The Journal of Clinical Endocrinology & Metabolism ( IF 5.8 ) Pub Date : 2023-10-18 , DOI: 10.1210/clinem/dgad260
Qin Zhang 1 , Xiaojuan Jiao 1 , Xiaoyang Lai 1
Affiliation  

CONTEXT Explore the clinical characteristics and influencing factors of immune thyroid dysfunction (ITD) caused by immune checkpoint inhibitors (ICIs) in the treatment of malignant tumors. METHODS This was a retrospective study of cancer patients treated with ICIs between January 2019 and December 2021 at the Second Affiliated Hospital of Nanchang University. According to the occurrence of thyroid dysfunction, patients were divided into an ITD group and non-ITD group. We describe the clinical characteristics, autoantibody levels, and their impact on prognosis of patients with ICI-related ITD. RESULT A total of 560 cases meeting the criteria were included, with a median follow-up time of 11.0 months. The incidence of ITD was 50.7%. Baseline TSH levels (OR, 1.935/mcIU/L; 95% CI, 1.613-2.321; P < .001) and combination targeted therapy (OR, 2.101; 95% CI, 1.433-3.079; P < .001) were most strongly associated with the occurrence of ITD. The median time to ITD in patients receiving medication with ICIs was 73 (34.5-149) days. Of the 87 patients initially diagnosed with hyperthyroid ITD, 46 (52.9%) progressed to hypothyroidism over the course of the disease.
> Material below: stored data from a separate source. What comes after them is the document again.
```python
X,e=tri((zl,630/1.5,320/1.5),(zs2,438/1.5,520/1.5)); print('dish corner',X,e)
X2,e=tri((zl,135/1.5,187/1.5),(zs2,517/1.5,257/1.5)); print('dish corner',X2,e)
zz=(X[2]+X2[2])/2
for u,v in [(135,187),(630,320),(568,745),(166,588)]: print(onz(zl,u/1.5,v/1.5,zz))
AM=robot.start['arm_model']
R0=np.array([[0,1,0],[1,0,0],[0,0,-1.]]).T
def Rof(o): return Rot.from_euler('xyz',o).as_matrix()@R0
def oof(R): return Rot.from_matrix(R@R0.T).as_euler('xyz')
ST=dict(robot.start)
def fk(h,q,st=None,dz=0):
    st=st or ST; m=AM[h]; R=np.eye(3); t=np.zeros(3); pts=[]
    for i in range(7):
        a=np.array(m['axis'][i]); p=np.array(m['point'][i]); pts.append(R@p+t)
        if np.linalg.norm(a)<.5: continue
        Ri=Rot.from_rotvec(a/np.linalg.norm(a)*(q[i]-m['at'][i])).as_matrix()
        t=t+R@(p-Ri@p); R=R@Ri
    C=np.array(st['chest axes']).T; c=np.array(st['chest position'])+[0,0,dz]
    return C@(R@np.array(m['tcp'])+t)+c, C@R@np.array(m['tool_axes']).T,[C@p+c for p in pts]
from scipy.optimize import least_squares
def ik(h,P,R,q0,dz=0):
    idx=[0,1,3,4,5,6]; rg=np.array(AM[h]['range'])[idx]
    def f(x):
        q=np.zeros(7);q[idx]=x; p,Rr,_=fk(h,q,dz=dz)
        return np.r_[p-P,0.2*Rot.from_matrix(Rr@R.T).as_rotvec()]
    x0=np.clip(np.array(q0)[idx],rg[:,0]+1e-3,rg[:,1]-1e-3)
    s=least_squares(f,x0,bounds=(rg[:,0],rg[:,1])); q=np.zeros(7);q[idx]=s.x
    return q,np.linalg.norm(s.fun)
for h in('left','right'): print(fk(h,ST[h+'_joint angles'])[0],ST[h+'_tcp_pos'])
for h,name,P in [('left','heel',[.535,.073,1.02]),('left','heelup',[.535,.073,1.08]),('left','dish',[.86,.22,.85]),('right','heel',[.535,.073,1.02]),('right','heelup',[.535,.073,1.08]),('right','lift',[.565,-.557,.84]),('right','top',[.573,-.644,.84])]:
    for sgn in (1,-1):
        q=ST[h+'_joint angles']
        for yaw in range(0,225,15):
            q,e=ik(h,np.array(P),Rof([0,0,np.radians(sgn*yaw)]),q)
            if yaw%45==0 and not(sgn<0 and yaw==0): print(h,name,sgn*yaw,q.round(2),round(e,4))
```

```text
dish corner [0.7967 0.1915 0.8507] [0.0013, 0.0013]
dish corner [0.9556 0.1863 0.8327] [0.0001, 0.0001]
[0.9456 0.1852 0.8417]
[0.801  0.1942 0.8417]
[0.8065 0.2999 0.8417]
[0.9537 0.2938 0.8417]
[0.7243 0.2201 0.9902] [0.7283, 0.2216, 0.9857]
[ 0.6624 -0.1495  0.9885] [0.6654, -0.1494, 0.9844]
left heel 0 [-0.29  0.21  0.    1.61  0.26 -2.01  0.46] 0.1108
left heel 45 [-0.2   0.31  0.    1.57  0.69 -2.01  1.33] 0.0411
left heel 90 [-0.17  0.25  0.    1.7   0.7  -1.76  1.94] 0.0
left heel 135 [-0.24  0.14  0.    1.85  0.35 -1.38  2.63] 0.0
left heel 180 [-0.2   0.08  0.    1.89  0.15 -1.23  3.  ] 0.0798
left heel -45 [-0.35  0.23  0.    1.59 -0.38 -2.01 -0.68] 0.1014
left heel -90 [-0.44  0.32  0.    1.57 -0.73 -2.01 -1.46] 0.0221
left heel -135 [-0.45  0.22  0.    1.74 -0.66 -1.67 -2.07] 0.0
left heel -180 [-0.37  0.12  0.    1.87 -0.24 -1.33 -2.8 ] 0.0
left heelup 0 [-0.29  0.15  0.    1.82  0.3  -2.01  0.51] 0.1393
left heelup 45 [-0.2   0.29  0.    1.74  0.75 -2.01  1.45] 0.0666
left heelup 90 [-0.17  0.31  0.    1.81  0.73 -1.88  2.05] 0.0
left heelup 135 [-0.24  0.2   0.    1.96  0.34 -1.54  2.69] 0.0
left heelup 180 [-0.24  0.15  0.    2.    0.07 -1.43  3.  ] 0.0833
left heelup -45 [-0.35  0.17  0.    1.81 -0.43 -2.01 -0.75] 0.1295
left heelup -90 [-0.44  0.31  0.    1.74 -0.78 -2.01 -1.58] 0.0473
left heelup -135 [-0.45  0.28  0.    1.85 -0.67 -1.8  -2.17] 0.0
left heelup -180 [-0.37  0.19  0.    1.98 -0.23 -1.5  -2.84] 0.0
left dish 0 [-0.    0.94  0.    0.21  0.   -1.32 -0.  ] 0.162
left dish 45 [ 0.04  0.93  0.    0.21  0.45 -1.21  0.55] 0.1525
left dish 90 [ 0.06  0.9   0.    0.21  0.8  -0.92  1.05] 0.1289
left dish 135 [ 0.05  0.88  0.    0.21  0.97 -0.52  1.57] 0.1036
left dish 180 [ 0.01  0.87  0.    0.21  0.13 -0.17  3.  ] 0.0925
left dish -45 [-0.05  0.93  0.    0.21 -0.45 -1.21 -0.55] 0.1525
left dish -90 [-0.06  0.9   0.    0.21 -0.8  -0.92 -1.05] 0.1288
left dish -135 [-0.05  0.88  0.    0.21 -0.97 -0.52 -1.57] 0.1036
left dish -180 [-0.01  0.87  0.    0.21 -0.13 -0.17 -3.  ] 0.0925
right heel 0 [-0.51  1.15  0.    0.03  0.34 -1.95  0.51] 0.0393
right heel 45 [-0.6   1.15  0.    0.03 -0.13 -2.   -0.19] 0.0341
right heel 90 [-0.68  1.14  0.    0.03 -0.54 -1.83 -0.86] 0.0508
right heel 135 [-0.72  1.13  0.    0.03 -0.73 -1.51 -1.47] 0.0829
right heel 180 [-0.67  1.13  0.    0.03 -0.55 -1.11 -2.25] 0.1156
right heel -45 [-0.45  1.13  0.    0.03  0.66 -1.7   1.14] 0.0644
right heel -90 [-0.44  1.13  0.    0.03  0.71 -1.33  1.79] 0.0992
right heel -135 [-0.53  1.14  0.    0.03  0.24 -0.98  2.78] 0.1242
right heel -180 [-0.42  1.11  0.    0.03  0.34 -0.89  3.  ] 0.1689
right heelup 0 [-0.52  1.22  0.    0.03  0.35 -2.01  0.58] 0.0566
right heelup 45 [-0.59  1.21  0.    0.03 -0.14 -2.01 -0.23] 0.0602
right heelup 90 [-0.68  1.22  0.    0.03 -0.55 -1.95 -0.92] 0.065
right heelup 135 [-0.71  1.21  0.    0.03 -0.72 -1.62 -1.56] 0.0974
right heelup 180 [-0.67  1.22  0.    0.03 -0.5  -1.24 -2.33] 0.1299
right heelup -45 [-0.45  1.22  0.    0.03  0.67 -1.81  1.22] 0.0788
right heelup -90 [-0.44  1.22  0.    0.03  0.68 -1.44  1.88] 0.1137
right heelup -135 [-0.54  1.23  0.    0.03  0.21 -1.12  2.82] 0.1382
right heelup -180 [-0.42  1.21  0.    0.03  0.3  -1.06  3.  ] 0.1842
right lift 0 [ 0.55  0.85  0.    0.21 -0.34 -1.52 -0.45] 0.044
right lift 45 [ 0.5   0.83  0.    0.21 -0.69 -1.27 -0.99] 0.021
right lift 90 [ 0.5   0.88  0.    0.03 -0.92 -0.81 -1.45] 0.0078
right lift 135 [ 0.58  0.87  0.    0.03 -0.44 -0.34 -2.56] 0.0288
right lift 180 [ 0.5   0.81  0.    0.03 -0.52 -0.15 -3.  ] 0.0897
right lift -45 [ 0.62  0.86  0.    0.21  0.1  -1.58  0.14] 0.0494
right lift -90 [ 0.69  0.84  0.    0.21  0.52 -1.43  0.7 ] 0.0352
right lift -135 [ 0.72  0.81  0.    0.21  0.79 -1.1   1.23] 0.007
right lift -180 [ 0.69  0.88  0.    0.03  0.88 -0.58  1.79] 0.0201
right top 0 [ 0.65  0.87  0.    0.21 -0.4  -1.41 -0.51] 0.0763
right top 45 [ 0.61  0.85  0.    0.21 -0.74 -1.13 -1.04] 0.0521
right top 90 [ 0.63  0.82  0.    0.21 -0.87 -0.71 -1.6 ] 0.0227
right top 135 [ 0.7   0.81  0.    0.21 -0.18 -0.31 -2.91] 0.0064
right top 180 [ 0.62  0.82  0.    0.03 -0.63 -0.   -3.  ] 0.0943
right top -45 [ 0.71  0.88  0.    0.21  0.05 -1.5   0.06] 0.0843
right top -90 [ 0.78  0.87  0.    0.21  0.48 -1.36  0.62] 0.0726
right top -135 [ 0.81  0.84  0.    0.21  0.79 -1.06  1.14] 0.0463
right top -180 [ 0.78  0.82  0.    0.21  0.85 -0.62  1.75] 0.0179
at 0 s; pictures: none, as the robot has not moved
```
Baseline anti-thyroglobulin antibody abnormalities were strongly associated with the occurrence of ITD (OR, 67.393; 95% CI, 5.637-805.656; P = .001). Overall survival was significantly lower in patients who did not develop ITD than in those who did (hazard ratio, 0.523; 95% CI, 0.599-0.97; P < .001). CONCLUSION The incidence of ICI-related ITD is high, and the course of the disease is rapidly changing, and thyroid function in patients treated with immunotherapy should be monitored to detect ITD and permit early intervention.

中文翻译:

免疫检查点抑制剂相关甲状腺功能障碍的临床特征及影响因素。

背景探讨免疫检查点抑制剂(ICIs)治疗恶性肿瘤引起免疫性甲状腺功能障碍(ITD)的临床特点及影响因素。方法这是对2019年1月至2021年12月在南昌大学第二附属医院接受ICIs治疗的癌症患者的回顾性研究。根据甲状腺功能障碍的发生情况将患者分为ITD组和非ITD组。我们描述了 ICI 相关 ITD 患者的临床特征、自身抗体水平及其对预后的影响。结果共纳入符合标准的病例560例,中位随访时间11.0个月。ITD的发生率为50.7%。基线 TSH 水平(OR,1.935/mcIU/L;95% CI,1.613-2.321;P < .001)和联合靶向治疗(OR,2.101;95% CI,1.433-3.079;P < .001)最强与ITD的发生有关。接受 ICI 治疗的患者达到 ITD 的中位时间为 73 (34.5-149) 天。在最初诊断为甲状腺功能亢进 ITD 的 87 名患者中,46 名 (52.9%) 在病程中进展为甲状腺功能减退症。基线抗甲状腺球蛋白抗体异常与 ITD 的发生密切相关(OR,67.393;95% CI,5.637-805.656;P = .001)。未发生 ITD 的患者的总生存率显着低于发生 ITD 的患者(风险比,0.523;95% CI,0.599-0.97;P < .001)。结论 ICI相关ITD发生率高,病程变化快,免疫治疗患者应监测甲状腺功能,及时发现ITD并早期干预。